Nearly two-thirds of new commissions are for online, not cable, a new report from Ampere Analysis finds.
Even at AT&T's WarnerMedia, home to HBO and Game of Thrones, cable is no longer king.
As WarnerMedia prepares to launch its streaming service HBO Max in May, the company has shifted resources from its cable networks to invest in online originals. A new study published Wednesday by Ampere Analytics found that while new streaming shows accounted for just 7 percent of WarnerMedia's original commissions in the fourth quarter of 2018, by the fourth quarter of 2019, streaming commissions represented 73 percent of WarnerMedia’s new TV projects.
In the fourth quarter, just over a quarter of WarnerMedia’s commissioning activity came from its cable networks, down from more than 90 percent in the same period of 2018.
“This is the clearest sign yet that the home of the juggernaut Game of Thrones will in the future play second fiddle to HBO Max,” said Fred Black, an analyst at Ampere Analysis. “Warner’s pivot toward an increasingly HBO Max-first approach to commissioning is not only apparent in the number of new projects in development, but also in the types of content being commissioned.”
Black noted that Warner's new slate leans heavily into science fiction and fantasy titles, genres seen to play particularly well online.
Warner recently ordered such series as Ridley Scott's sci-fi drama Raised by Wolves, a Green Lantern series from Arrowverse creator Greg Berlanti and an adaptation of the 2014 sci-fi novel Station Eleven from Maniac creator Patrick Somerville.
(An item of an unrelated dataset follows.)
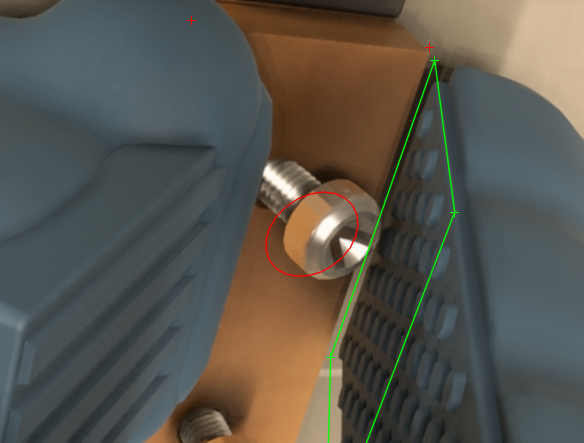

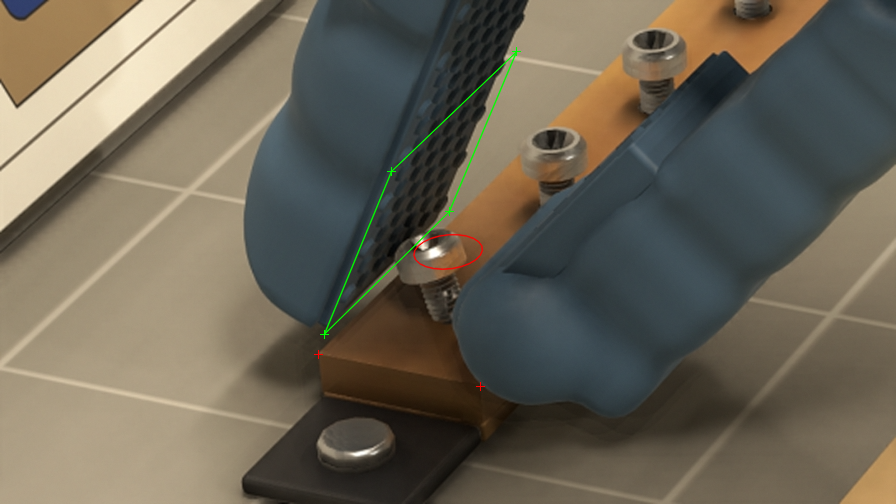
Warner’s cable properties commissioned only four sci-fi and fantasy titles in 2019, all of them at HBO, while its HBO Max streaming platform ordered 12 new genre series.
The online shift is significant as Warner is the third-largest commissioner of new titles among U.S. cable networks groups, behind only Discovery and ViacomCBS, and second in the U.S. scripted space. Discovery CEO David Zaslav has said that the cable channel giant is mulling a streaming launch itself and after the merger that created ViacomCBS the company is looking to combine both sides' online offerings, which include CBS All Access and Showtime's streaming service.
On the film side, Warner Bros. Pictures and HBO Max have formed a new film production label, Warner Max, that will focus on releasing eight to 10 mid-budget movies per year via the company's new streaming service.
HBO Max will launch this May and cost of $15 per month for U.S. subscribers.